These new may extend the stock market rally

A glimmer of hope emerges while stock markets have entered their second week of increase in a row. The European DJ Stoxx 600 weekly gain amounted to 2.3 after 5,6, and that of the S & P 500 is at 1.6, 10.7 the previous week.

Several major central banks have sent a strong message to the markets. The US Federal Reserve, in particular, has shown that elle committed its forces in the battle against deflation. It was decided to increase the size of its balance sheet more 1,000 billion to purchase financial assets, including of State bonds in the amount of $ 300 billion. Activism of the monetary authorities should be supplemented by implementing the Geithner plan in the United States. Markets await today that the U.S. Secretary of the Treasury unveils the device to rid banks of their toxic assets. In addition, China has reported yesterday that its support measures should make 1.9 of additional growth to the country and reaffirmed its goal of 8 gross domestic product (GDP) growth, pointing out that some industries "are signs of improvement."

The case of "bear market rally."

These new may extend the stock market rally. Indeed, according to Bloomberg, the configuration of the options market, to take positions on the future movements of the stock exchange, allows suggests that the increase in the shares is completed. But several experts consider a premature reversal of trend. "We are convinced that it is rather a"bear market rally"to the beginning of a new sustainable upward phase of actions", entrust the managers of FIO.

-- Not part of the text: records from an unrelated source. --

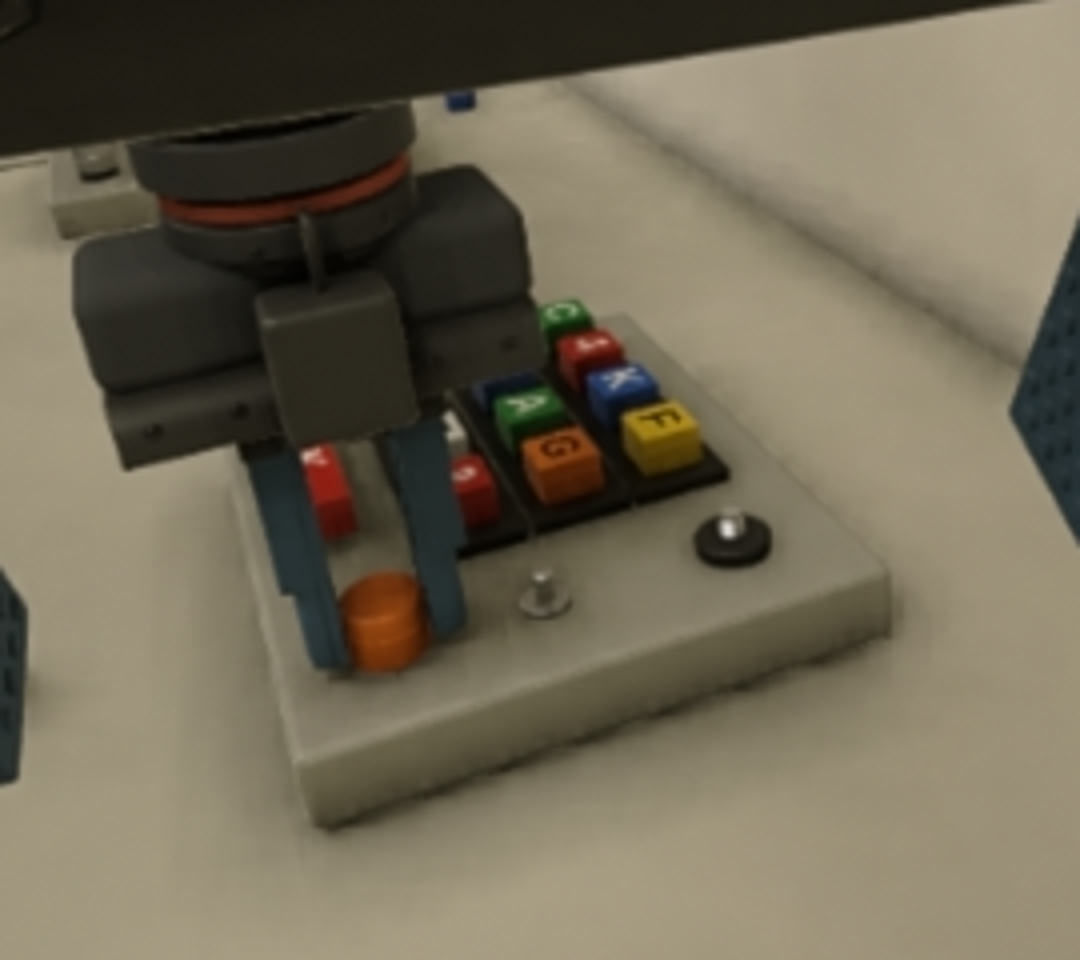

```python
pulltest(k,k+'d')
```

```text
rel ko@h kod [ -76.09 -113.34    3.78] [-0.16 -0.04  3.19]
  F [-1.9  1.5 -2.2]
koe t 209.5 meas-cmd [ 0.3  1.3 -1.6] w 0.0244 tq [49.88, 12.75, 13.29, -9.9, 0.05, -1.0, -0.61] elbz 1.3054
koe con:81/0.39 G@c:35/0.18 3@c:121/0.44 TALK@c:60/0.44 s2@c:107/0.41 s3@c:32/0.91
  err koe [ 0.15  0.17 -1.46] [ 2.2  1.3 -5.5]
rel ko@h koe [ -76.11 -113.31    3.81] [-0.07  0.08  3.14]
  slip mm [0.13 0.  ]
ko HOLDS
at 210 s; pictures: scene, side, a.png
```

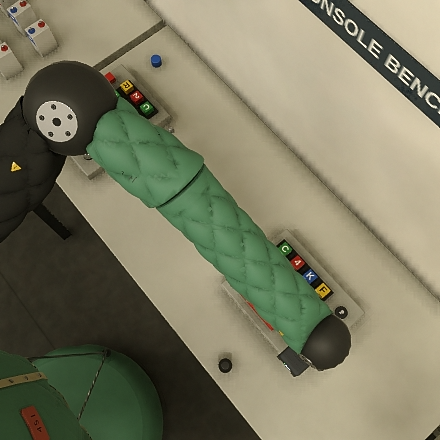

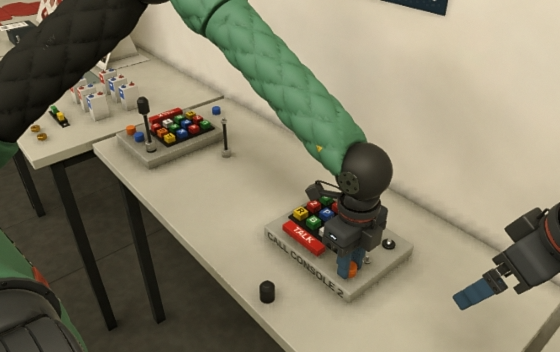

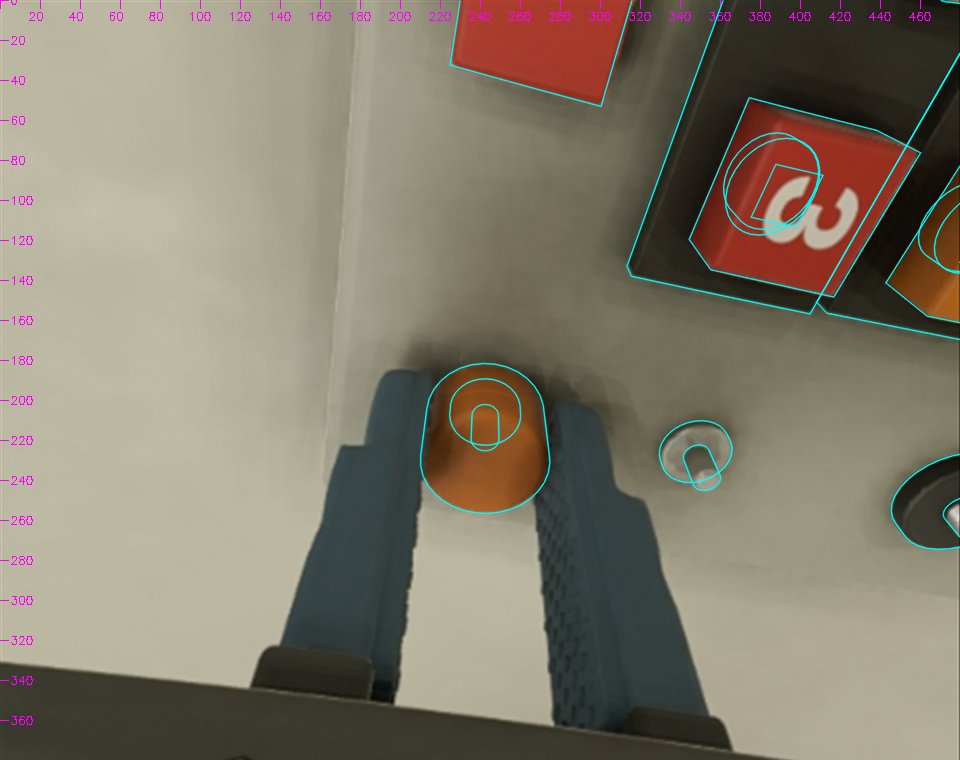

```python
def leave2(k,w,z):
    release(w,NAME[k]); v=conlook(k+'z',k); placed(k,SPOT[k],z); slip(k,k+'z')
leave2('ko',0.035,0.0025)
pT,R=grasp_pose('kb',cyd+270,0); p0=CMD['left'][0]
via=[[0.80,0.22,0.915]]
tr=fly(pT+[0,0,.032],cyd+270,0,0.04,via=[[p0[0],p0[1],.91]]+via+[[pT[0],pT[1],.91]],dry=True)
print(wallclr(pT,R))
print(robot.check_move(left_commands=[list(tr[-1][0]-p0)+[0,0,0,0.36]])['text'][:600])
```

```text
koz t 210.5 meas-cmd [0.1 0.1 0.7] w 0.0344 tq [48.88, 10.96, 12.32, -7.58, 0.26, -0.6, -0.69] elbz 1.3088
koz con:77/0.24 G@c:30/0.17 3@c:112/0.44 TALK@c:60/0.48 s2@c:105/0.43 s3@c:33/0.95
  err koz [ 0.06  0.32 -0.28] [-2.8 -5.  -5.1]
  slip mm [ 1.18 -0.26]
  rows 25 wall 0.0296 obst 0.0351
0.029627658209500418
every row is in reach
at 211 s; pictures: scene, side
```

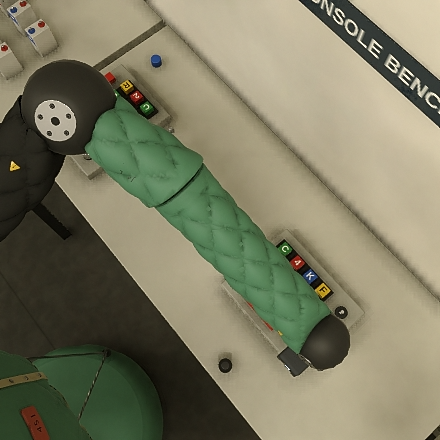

In other words, the market would be temporarily well oriented while remaining prisoner of a deeply negative trend. FIO team does not a continuation of the increase in the weeks to come the appreciation potential is estimated at 10 percent but it note that, at the time of the real times, the progress of the Dow Jones index rarely exceeds 1 the day after his low point. But it is much more granted. In the case of "bear market rally", the rebound is often spectacular. Beyond these technical considerations, the macroeconomic data maintain the doubt as a sustainable recovery. Recent harvests of statistics have confirmed that the current recession was the most severe since the second world war. ING economists warn against possible disappointments this week, including real figures and orders for durable goods in the United States. They provide also a new degradation of the IFO index, climate Affairs in Germany, at least in the component of the investigation into the current situation. Finally, the Japan will publish its exports for the month of February, which should confirm their retreat.

The evolution of the bond market will also depend on emissions of securities, ahead is certainly in the United States. Dresdner-Commerzbank, approximately 98 billion in loans to State American could be sold: 40 billion of maturities in 2 years, 34 billion securities in 5 years and 7 years $ 24 billion. Such an influx is normally very penalizing for the market. But the announcement of "quantitative easing" measures by the Federal Reserve could deter investors flee us obligations.